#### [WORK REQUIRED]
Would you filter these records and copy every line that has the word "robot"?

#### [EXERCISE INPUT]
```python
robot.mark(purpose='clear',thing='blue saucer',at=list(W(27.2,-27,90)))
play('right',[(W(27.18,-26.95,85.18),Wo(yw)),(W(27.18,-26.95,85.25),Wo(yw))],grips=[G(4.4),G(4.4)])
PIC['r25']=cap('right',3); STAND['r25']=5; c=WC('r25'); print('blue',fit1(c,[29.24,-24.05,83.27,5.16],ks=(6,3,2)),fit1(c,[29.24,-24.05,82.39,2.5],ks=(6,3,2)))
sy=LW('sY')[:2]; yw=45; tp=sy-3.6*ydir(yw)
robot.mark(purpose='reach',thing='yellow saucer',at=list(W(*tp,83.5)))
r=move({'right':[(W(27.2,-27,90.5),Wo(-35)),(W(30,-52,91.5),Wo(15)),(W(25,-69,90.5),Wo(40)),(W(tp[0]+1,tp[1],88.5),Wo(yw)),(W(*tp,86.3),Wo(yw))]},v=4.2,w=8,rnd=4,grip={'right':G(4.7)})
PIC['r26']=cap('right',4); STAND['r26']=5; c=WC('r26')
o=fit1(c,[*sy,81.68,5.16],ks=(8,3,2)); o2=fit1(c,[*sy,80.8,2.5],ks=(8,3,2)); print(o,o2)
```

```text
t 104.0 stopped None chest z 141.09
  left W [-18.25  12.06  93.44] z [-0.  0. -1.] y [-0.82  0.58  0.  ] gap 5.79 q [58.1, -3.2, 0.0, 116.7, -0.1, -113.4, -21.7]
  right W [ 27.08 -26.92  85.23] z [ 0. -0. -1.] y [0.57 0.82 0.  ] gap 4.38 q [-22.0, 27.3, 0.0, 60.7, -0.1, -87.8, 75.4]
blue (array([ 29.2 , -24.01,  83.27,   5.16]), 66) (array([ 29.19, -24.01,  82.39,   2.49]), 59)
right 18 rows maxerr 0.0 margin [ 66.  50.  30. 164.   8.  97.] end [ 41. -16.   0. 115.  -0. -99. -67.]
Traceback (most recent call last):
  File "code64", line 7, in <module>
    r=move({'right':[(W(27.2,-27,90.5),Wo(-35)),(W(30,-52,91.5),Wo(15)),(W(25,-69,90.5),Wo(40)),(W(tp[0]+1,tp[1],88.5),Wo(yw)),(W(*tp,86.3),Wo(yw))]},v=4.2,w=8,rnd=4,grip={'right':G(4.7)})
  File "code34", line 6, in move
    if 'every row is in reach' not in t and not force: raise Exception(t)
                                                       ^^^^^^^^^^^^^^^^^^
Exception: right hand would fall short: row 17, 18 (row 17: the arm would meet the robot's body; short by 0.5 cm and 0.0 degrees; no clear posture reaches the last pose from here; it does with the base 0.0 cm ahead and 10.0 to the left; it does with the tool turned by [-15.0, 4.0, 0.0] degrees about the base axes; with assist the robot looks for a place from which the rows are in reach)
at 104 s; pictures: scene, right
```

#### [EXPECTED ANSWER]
robot.mark(purpose='clear',thing='blue saucer',at=list(W(27.2,-27,90)))
robot.mark(purpose='reach',thing='yellow saucer',at=list(W(*tp,83.5)))
Exception: right hand would fall short: row 17, 18 (row 17: the arm would meet the robot's body; short by 0.5 cm and 0.0 degrees; no clear posture reaches the last pose from here; it does with the base 0.0 cm ahead and 10.0 to the left; it does with the tool turned by [-15.0, 4.0, 0.0] degrees about the base axes; with assist the robot looks for a place from which the rows are in reach)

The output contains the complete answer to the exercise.